BZI-Geschäftsführerin Dr. Deniz Nergiz im Interview

"Demokratie braucht jede Stimme – auch ohne deutschen Pass!"

Personal mit Migrationsgeschichte, Fortbildungen für Interkulturelle Kompetenz und das Aufzeigen von Lösungswegen – diese und weitere Maßnahmen sind für eine Interkulturelle Öffnung unverzichtbar, erklärt Dr. Deniz Nergiz im Interview. Nina Mikolaschek vom Projekt Weltoffene Kommune hat der Geschäftsführerin des Bundeszuwanderungs- und Integrationsrats (BZI) 5 Fragen gestellt:

1. Frau Dr. Nergiz, welche Veränderung nehmen Sie seit Entstehung der Integrations-/Migrationsbeiräte (damals: Ausländerbeiräte) wahr? Wo stehen diese heute?

    Dr. Deniz Nergiz: Die Geschichte der Ausländer- und Integrationsbeiräte ist so wechselhaft und vielfältig wie die Migrationspolitik hierzulande selbst: Seit mehr als 40 Jahren bilden die Beiräte ein wichtiges Stück Geschichte von Migrant*innen und ihres Engagements in der Bundesrepublik ab. Eine sehr dynamische Geschichte, wie sich heute rückblickend festhalten lässt.

    In ihren Geburtsstunden stand ihre sachkundige Funktion im Vordergrund: Es lebten immer mehr Ausländer*innen in den Kommunen und die Politik brauchte einen Zugang, Sachverstand und Informationen. Strukturell betrachtet leisteten die Beiräte fast flächendeckend noch einen anderen wichtigen Beitrag, der heute eher selten erwähnt wird: Sie haben die Ausländer- und Integrationspolitik in ihren ersten Gehversuchen, die sich als ein dringender Bedarf aus allen Ecken der Kommunen anmeldete, mit Kompetenzen und Informationen ausgestattet.
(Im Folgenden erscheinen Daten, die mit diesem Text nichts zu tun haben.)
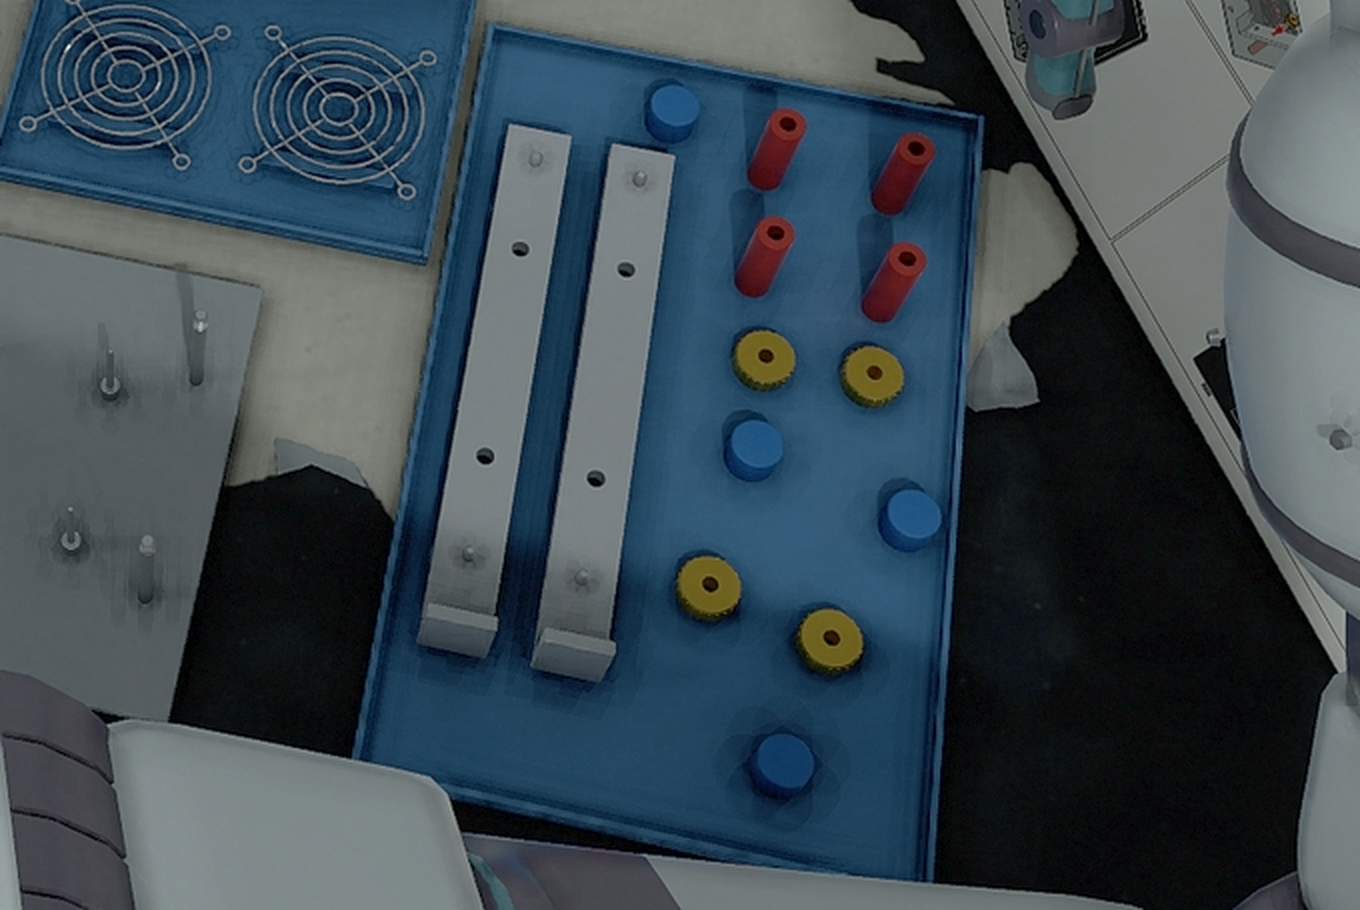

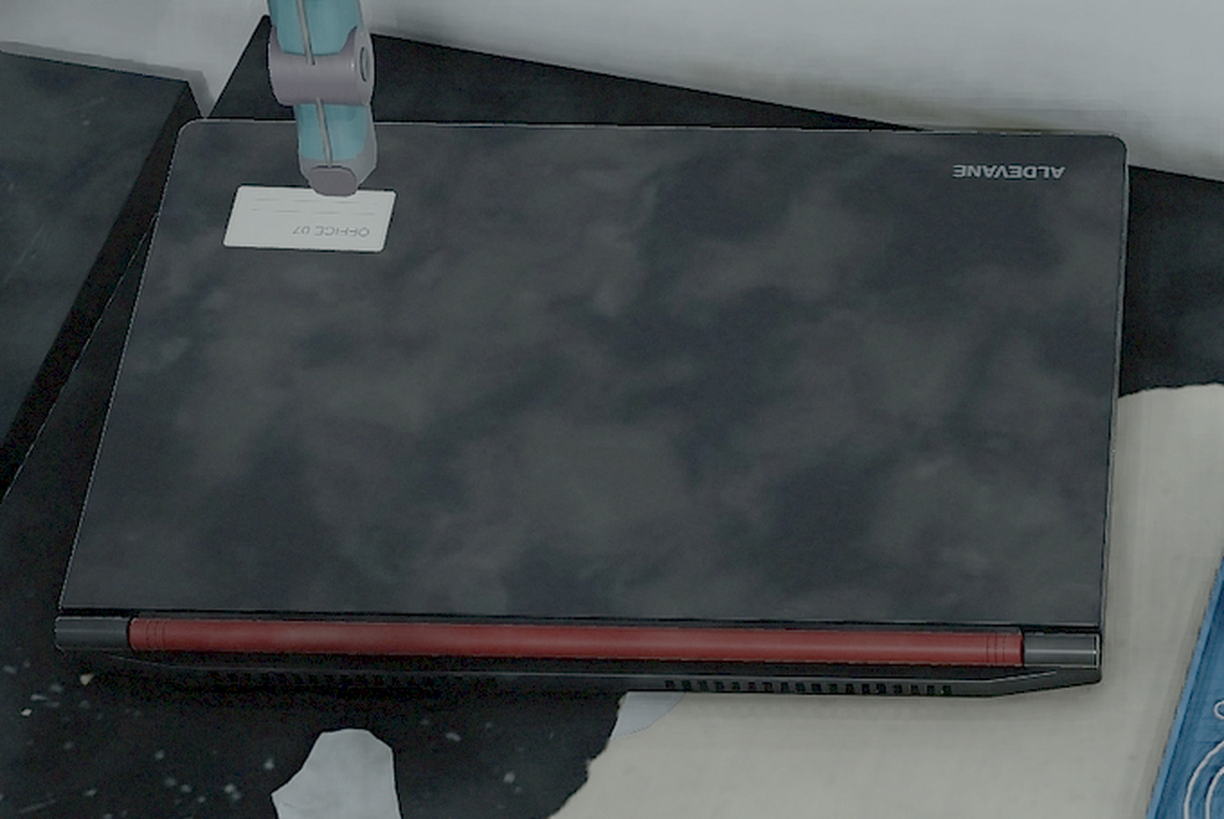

Auf diese Weise haben wesentliche Anliegen der neuen und rasant wachsenden Bevölkerungsgruppe kommunale Verwaltungen erreicht.

    "Nur in wenigen Instanzen bestehen einige Beiräte noch unter dem alten Namen"

    Für viele dieser Änderungen in den Kommunen waren die Beiräte im besten Fall Mitentscheider*innen. Doch ein Schritt, den aktive Beiratsmitglieder*innen gemeinsam gingen, setzte einen Meilenstein für ihre Positionierung als eine politische Interessenvertretung. Es ist die Rede von der Gründung der Landesverbände und Landesnetzwerke und kurze Zeit später, im Jahr 1998, der Zusammenschluss dieser unter dem Namen Bundesausländerbeirat. Denn gerade dadurch verdeutlichten sie, dass sie sich nicht in der Rolle der Lückenbüßer für ein fehlendes Wahlrecht sahen.

    Seit ihrer Einrichtung bis zur Jahrtausendwende hat sich vieles für die Beiräte geändert: Eine dieser Änderungen betrifft zum Beispiel die Namensgebung von Ausländerbeiräten zu Integrations- und/oder Migrationsbeiräten. Eine Entwicklung, die zum einen die Wahrnehmung unserer vielfältigen Gesellschaft und ihrer Komponenten verbessert und zum anderen auch das vielseitige Themenspektrum, mit dem sich diese Gremien befassen, greifbarer macht. Nur in wenigen Instanzen, darunter am häufigsten in Hessen, bestehen einige Beiräte noch unter dem alten Namen. Aber auch dort darf die Namensgebung nicht darüber hinwegtäuschen, dass die kommunalen Beiräte und auch ihr Landesverband sich nicht ausschließlich nur mit Ausländer*innen betreffenden Themen befassen, sondern alle gesamtgesellschaftlichen Fragen berücksichtigen, zum Beispiel Rassismus und Rechtextremismus.

    "Die Beiräte sind zentraler Ankerpunkt in Kommunen und Städten"

    Insbesondere in Zeiten, in denen die Integration von Geflüchteten eine wichtige Aufgabe für unsere Gesellschaft darstellt, dienen diese Beiräte als zentraler Ankerpunkt in den Kommunen und Städten. Dennoch schaffen sie es selten mit positiven Inhalten auf die Titelseiten, sondern häufiger mit der Frage "Sind sie noch zeitgemäß oder können sie weg?" Diese Zweifel kennzeichnen maßgeblich die bestehenden Herausforderungen der Beiratsarbeit.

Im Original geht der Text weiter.